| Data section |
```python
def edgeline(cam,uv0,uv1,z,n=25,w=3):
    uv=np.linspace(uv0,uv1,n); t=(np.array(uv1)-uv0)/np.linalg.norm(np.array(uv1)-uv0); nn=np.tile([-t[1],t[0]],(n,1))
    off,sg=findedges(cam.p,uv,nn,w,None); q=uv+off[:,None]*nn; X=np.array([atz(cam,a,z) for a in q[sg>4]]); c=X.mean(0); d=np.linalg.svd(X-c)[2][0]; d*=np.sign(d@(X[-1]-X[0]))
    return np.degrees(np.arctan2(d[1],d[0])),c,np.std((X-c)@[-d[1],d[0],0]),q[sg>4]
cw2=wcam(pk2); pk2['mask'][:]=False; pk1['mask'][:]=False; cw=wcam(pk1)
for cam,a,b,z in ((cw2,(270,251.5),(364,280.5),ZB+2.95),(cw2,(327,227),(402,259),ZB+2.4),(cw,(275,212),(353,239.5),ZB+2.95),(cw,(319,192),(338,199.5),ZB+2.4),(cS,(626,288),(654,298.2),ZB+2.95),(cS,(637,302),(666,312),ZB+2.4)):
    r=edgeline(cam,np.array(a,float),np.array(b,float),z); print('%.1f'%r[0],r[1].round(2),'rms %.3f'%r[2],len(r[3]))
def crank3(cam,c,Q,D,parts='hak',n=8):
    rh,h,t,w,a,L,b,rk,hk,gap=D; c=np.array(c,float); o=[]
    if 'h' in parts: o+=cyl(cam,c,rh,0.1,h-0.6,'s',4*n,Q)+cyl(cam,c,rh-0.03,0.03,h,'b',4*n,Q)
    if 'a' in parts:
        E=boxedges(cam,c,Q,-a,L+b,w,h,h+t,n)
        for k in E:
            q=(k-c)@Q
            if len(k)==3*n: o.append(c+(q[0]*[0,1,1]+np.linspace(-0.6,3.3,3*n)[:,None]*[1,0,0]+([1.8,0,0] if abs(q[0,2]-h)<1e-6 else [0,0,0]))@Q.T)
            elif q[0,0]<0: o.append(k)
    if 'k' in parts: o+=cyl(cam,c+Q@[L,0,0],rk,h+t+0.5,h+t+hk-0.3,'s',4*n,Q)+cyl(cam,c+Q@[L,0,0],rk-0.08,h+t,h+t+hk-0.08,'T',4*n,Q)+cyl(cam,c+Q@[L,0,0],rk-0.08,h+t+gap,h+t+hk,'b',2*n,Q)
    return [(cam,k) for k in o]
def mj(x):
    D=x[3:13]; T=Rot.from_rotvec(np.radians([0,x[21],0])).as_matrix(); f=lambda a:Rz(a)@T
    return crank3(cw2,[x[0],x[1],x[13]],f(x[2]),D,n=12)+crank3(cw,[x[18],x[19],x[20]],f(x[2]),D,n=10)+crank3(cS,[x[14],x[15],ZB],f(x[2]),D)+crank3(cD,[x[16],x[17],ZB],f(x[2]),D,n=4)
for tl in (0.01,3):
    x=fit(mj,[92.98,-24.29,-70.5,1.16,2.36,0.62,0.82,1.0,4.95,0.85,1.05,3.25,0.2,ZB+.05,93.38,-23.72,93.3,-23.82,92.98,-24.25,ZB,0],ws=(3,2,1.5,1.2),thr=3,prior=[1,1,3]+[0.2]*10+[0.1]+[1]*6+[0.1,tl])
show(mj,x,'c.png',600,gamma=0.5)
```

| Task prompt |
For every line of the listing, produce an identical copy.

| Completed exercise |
```python
def edgeline(cam,uv0,uv1,z,n=25,w=3):
    uv=np.linspace(uv0,uv1,n); t=(np.array(uv1)-uv0)/np.linalg.norm(np.array(uv1)-uv0); nn=np.tile([-t[1],t[0]],(n,1))
    off,sg=findedges(cam.p,uv,nn,w,None); q=uv+off[:,None]*nn; X=np.array([atz(cam,a,z) for a in q[sg>4]]); c=X.mean(0); d=np.linalg.svd(X-c)[2][0]; d*=np.sign(d@(X[-1]-X[0]))
    return np.degrees(np.arctan2(d[1],d[0])),c,np.std((X-c)@[-d[1],d[0],0]),q[sg>4]
cw2=wcam(pk2); pk2['mask'][:]=False; pk1['mask'][:]=False; cw=wcam(pk1)
for cam,a,b,z in ((cw2,(270,251.5),(364,280.5),ZB+2.95),(cw2,(327,227),(402,259),ZB+2.4),(cw,(275,212),(353,239.5),ZB+2.95),(cw,(319,192),(338,199.5),ZB+2.4),(cS,(626,288),(654,298.2),ZB+2.95),(cS,(637,302),(666,312),ZB+2.4)):
    r=edgeline(cam,np.array(a,float),np.array(b,float),z); print('%.1f'%r[0],r[1].round(2),'rms %.3f'%r[2],len(r[3]))
def crank3(cam,c,Q,D,parts='hak',n=8):
    rh,h,t,w,a,L,b,rk,hk,gap=D; c=np.array(c,float); o=[]
    if 'h' in parts: o+=cyl(cam,c,rh,0.1,h-0.6,'s',4*n,Q)+cyl(cam,c,rh-0.03,0.03,h,'b',4*n,Q)
    if 'a' in parts:
        E=boxedges(cam,c,Q,-a,L+b,w,h,h+t,n)
        for k in E:
            q=(k-c)@Q
            if len(k)==3*n: o.append(c+(q[0]*[0,1,1]+np.linspace(-0.6,3.3,3*n)[:,None]*[1,0,0]+([1.8,0,0] if abs(q[0,2]-h)<1e-6 else [0,0,0]))@Q.T)
            elif q[0,0]<0: o.append(k)
    if 'k' in parts: o+=cyl(cam,c+Q@[L,0,0],rk,h+t+0.5,h+t+hk-0.3,'s',4*n,Q)+cyl(cam,c+Q@[L,0,0],rk-0.08,h+t,h+t+hk-0.08,'T',4*n,Q)+cyl(cam,c+Q@[L,0,0],rk-0.08,h+t+gap,h+t+hk,'b',2*n,Q)
    return [(cam,k) for k in o]
def mj(x):
    D=x[3:13]; T=Rot.from_rotvec(np.radians([0,x[21],0])).as_matrix(); f=lambda a:Rz(a)@T
    return crank3(cw2,[x[0],x[1],x[13]],f(x[2]),D,n=12)+crank3(cw,[x[18],x[19],x[20]],f(x[2]),D,n=10)+crank3(cS,[x[14],x[15],ZB],f(x[2]),D)+crank3(cD,[x[16],x[17],ZB],f(x[2]),D,n=4)
for tl in (0.01,3):
    x=fit(mj,[92.98,-24.29,-70.5,1.16,2.36,0.62,0.82,1.0,4.95,0.85,1.05,3.25,0.2,ZB+.05,93.38,-23.72,93.3,-23.82,92.98,-24.25,ZB,0],ws=(3,2,1.5,1.2),thr=3,prior=[1,1,3]+[0.2]*10+[0.1]+[1]*6+[0.1,tl])
show(mj,x,'c.png',600,gamma=0.5)
```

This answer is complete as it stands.